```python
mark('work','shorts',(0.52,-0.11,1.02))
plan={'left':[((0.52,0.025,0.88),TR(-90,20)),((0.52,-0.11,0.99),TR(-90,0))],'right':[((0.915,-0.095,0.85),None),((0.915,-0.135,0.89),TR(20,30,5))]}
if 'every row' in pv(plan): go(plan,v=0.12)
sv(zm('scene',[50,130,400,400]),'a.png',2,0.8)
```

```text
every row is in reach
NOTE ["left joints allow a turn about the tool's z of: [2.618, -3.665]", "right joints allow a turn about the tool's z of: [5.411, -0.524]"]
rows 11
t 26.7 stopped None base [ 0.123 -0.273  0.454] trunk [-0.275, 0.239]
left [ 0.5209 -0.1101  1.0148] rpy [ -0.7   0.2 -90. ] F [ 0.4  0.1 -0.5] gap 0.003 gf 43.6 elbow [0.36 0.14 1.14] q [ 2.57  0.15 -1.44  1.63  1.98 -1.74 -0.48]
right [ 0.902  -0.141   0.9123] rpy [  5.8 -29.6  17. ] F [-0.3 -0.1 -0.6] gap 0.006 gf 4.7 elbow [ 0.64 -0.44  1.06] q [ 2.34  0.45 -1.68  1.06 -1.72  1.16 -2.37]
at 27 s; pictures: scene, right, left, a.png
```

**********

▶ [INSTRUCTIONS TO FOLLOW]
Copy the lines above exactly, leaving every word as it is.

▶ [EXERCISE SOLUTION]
```python
mark('work','shorts',(0.52,-0.11,1.02))
plan={'left':[((0.52,0.025,0.88),TR(-90,20)),((0.52,-0.11,0.99),TR(-90,0))],'right':[((0.915,-0.095,0.85),None),((0.915,-0.135,0.89),TR(20,30,5))]}
if 'every row' in pv(plan): go(plan,v=0.12)
sv(zm('scene',[50,130,400,400]),'a.png',2,0.8)
```

```text
every row is in reach
NOTE ["left joints allow a turn about the tool's z of: [2.618, -3.665]", "right joints allow a turn about the tool's z of: [5.411, -0.524]"]
rows 11
t 26.7 stopped None base [ 0.123 -0.273  0.454] trunk [-0.275, 0.239]
left [ 0.5209 -0.1101  1.0148] rpy [ -0.7   0.2 -90. ] F [ 0.4  0.1 -0.5] gap 0.003 gf 43.6 elbow [0.36 0.14 1.14] q [ 2.57  0.15 -1.44  1.63  1.98 -1.74 -0.48]
right [ 0.902  -0.141   0.9123] rpy [  5.8 -29.6  17. ] F [-0.3 -0.1 -0.6] gap 0.006 gf 4.7 elbow [ 0.64 -0.44  1.06] q [ 2.34  0.45 -1.68  1.06 -1.72  1.16 -2.37]
at 27 s; pictures: scene, right, left, a.png
```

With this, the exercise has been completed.